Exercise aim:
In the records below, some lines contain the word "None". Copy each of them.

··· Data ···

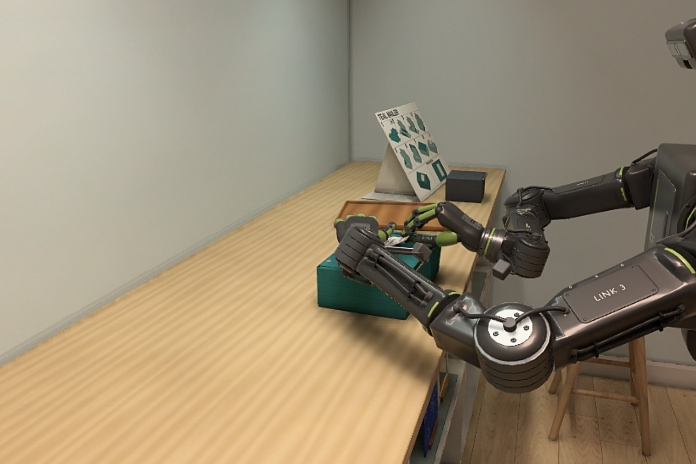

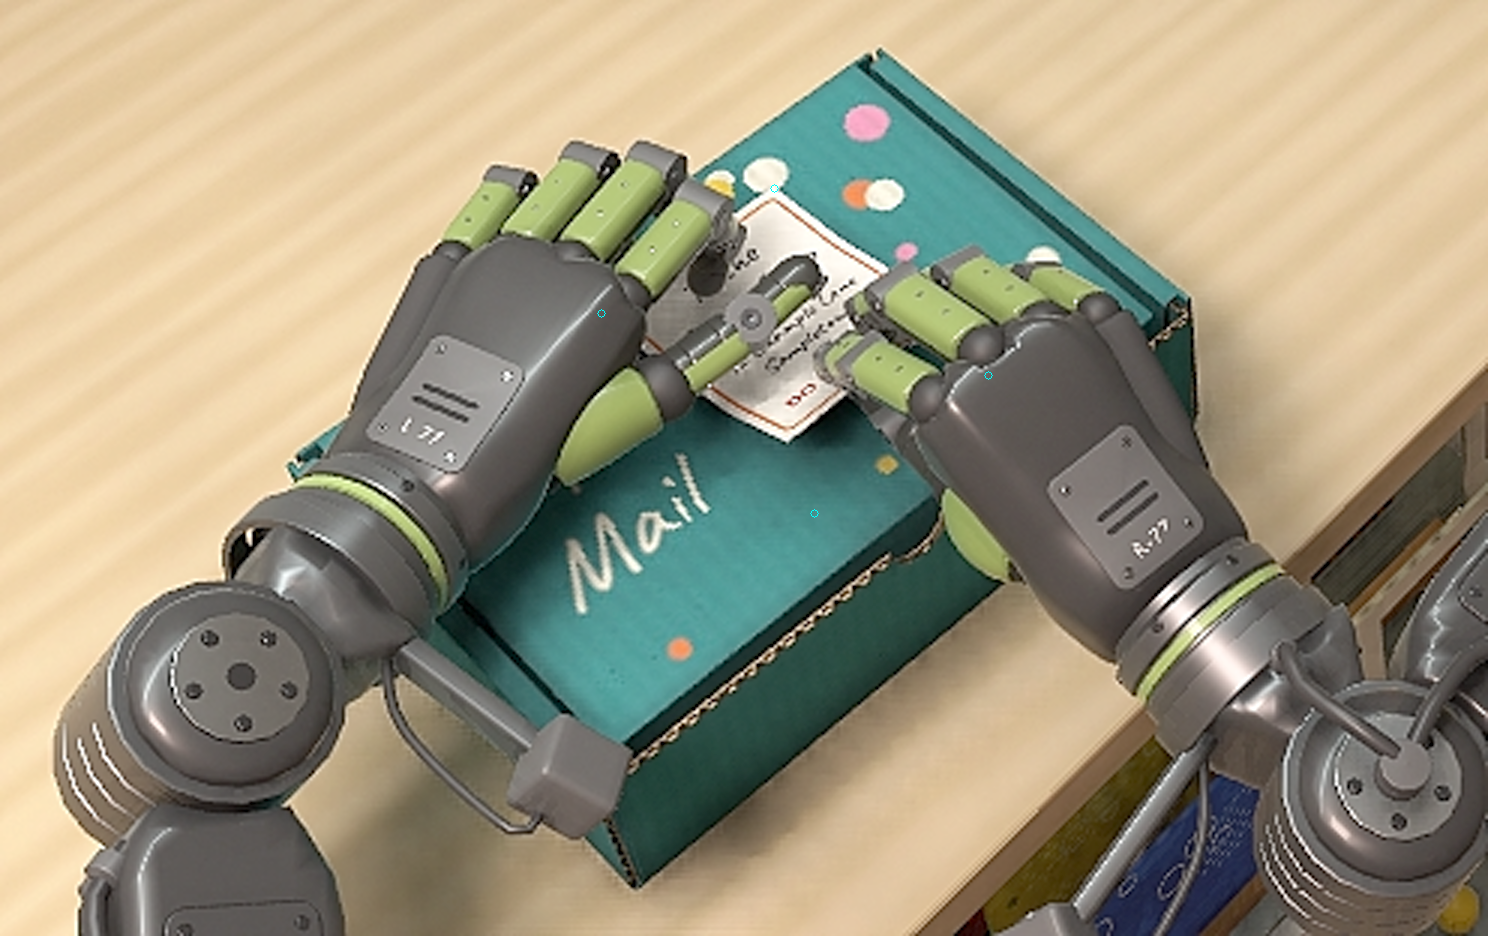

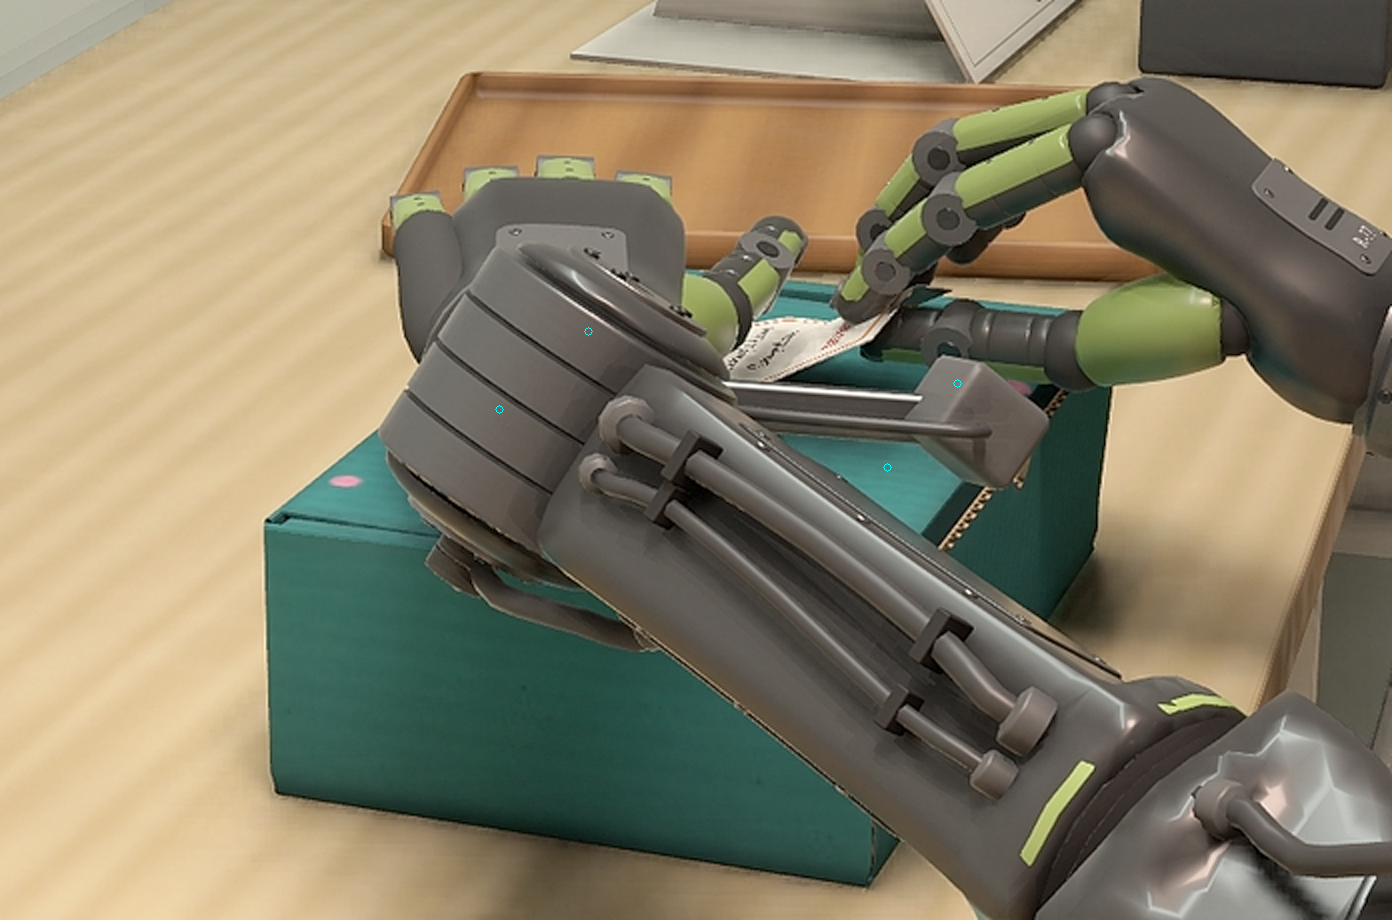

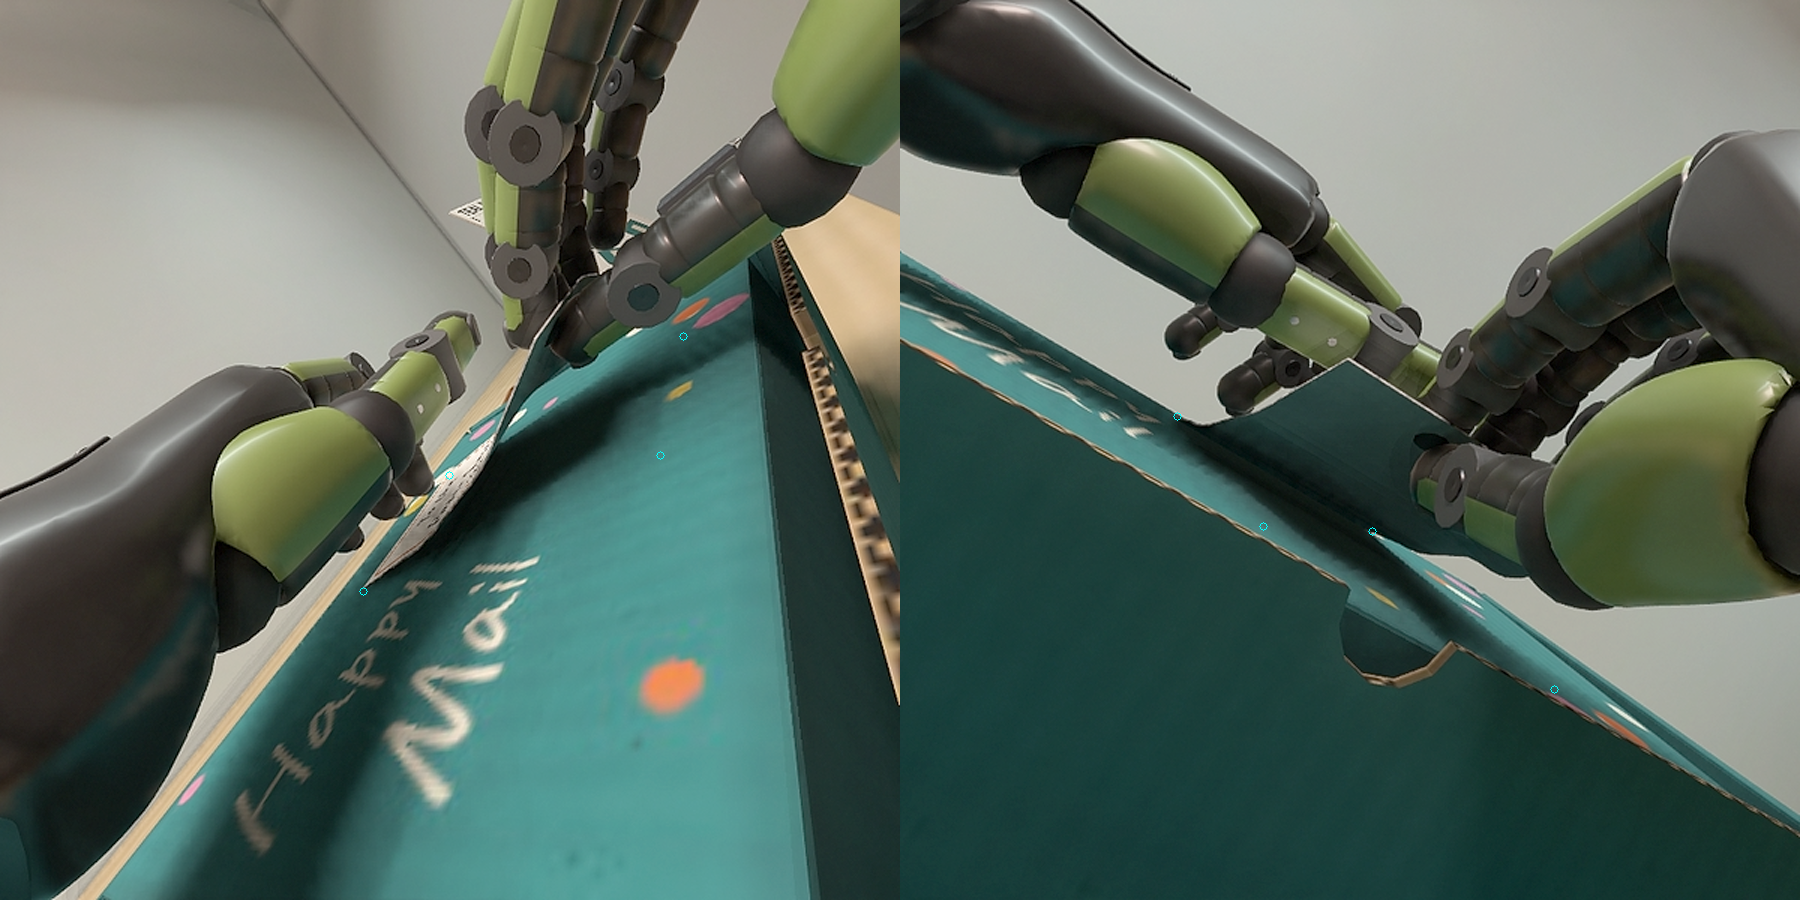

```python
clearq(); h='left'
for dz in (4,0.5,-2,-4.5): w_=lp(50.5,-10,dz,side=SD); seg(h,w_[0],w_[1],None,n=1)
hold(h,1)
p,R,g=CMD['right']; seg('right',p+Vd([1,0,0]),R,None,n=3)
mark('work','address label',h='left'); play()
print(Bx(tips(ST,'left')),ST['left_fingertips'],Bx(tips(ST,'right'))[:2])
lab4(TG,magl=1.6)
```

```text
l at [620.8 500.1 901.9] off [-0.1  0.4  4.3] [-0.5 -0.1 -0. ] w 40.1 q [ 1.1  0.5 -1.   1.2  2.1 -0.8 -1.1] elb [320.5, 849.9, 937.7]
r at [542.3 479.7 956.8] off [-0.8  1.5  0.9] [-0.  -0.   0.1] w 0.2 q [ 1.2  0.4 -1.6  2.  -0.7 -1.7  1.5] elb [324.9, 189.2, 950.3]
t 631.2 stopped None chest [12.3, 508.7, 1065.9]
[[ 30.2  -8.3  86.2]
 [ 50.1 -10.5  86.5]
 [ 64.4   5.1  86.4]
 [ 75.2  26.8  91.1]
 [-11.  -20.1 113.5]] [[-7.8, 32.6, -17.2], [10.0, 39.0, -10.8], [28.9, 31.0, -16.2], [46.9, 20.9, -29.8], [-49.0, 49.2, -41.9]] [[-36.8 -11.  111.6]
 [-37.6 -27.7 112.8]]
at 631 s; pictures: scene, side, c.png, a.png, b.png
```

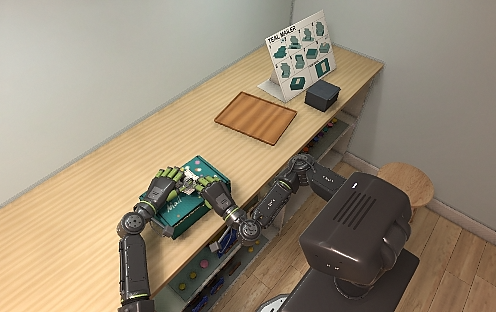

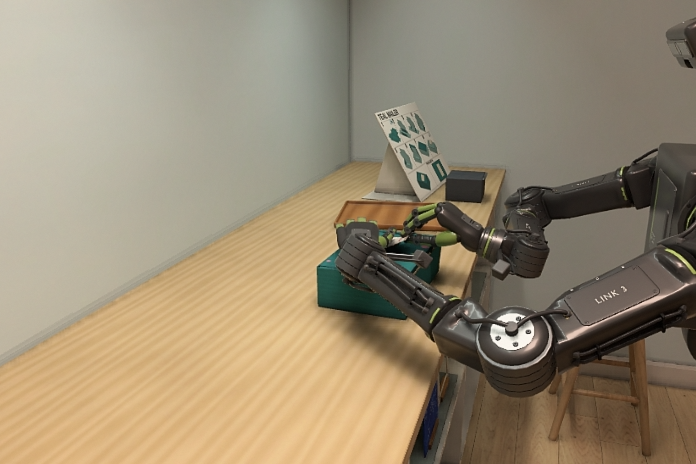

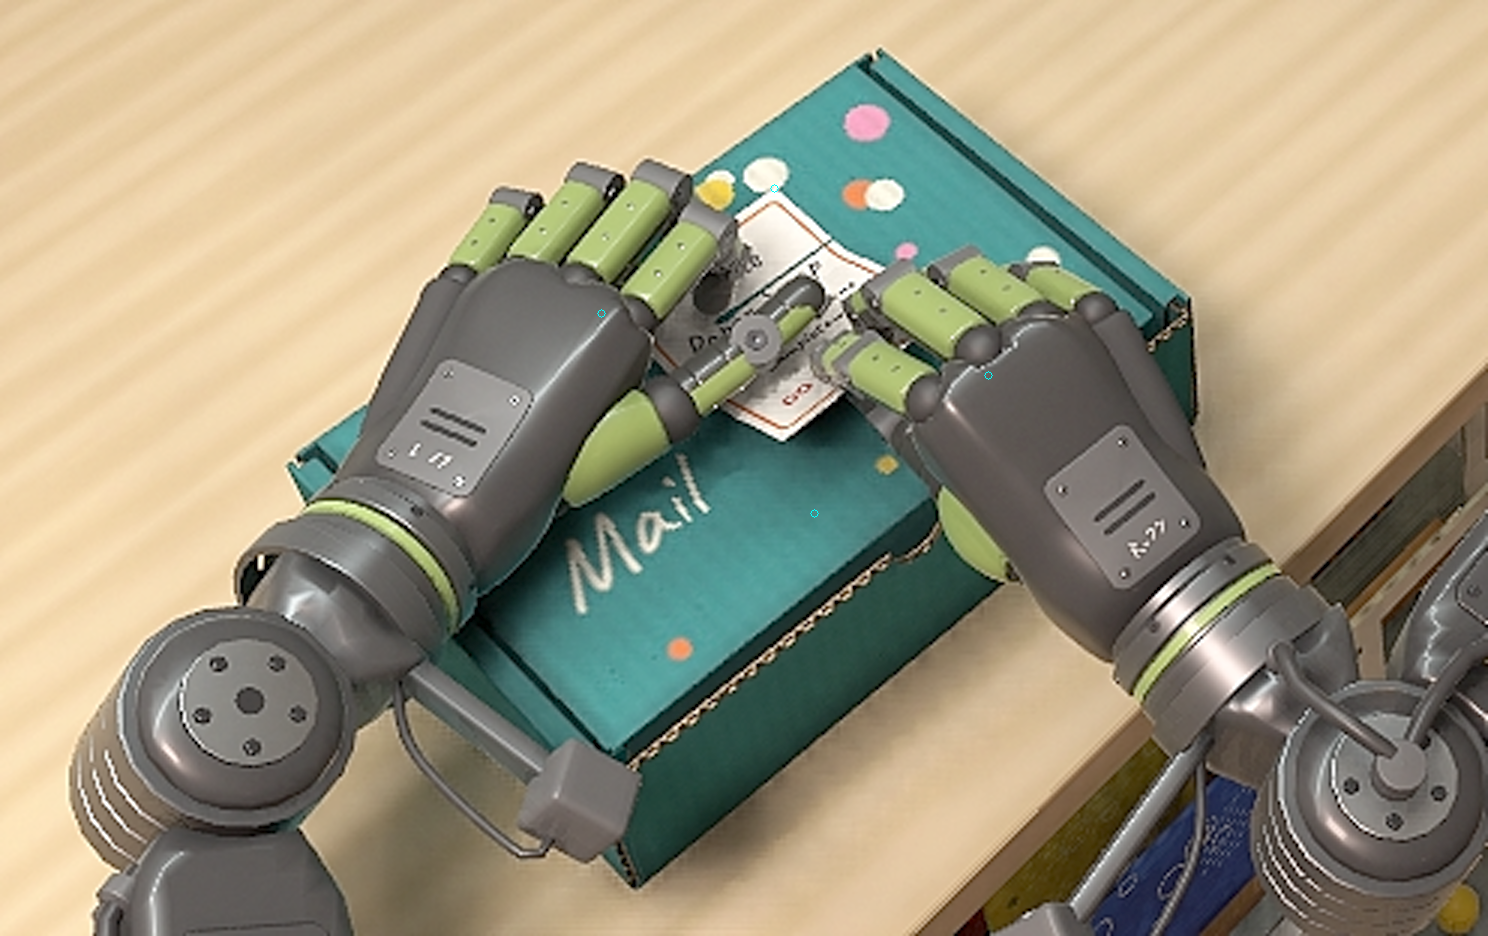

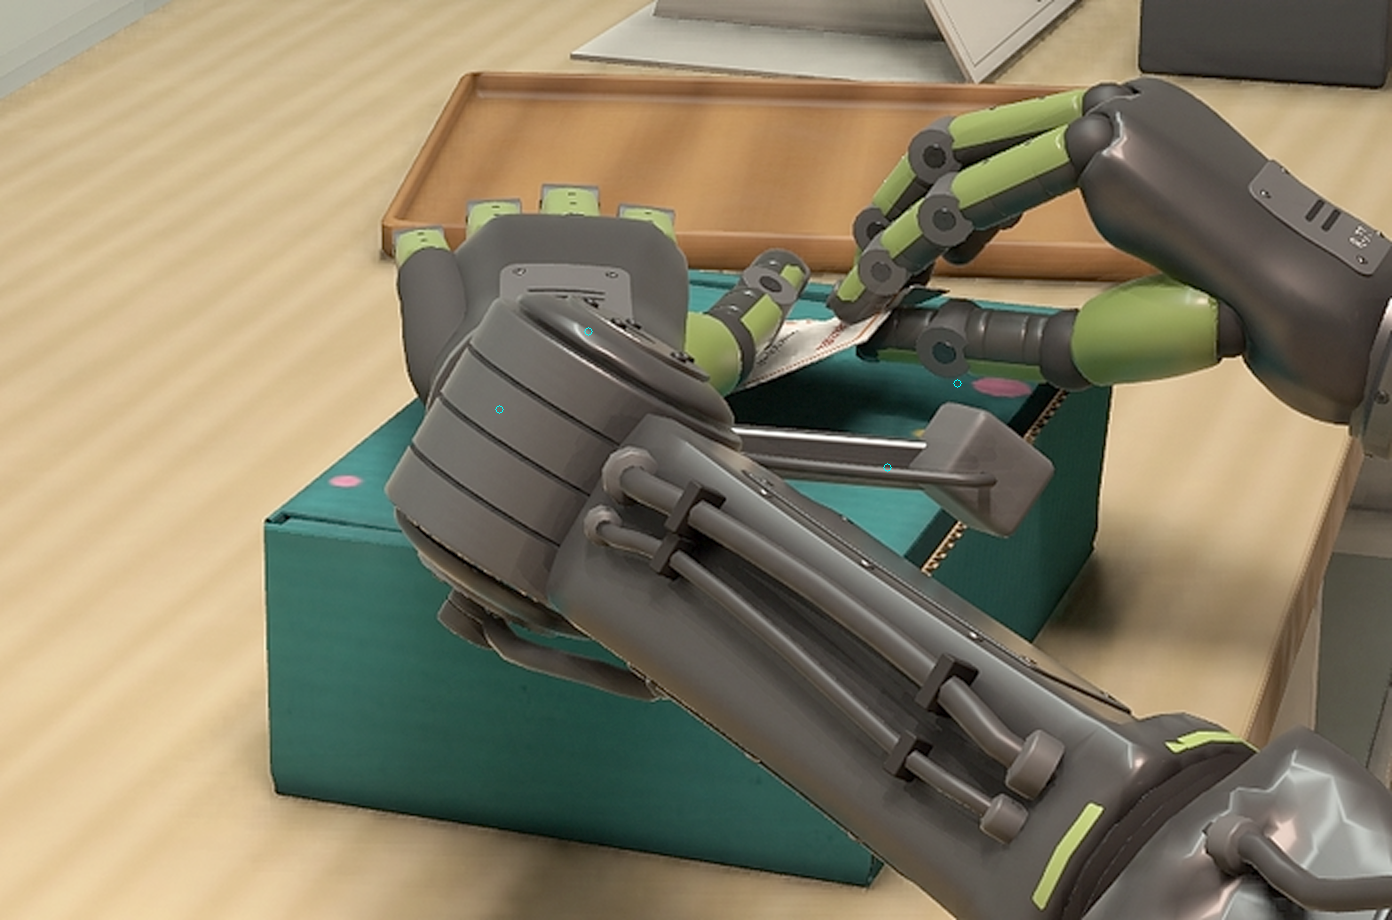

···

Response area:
for dz in (4,0.5,-2,-4.5): w_=lp(50.5,-10,dz,side=SD); seg(h,w_[0],w_[1],None,n=1)
p,R,g=CMD['right']; seg('right',p+Vd([1,0,0]),R,None,n=3)
t 631.2 stopped None chest [12.3, 508.7, 1065.9]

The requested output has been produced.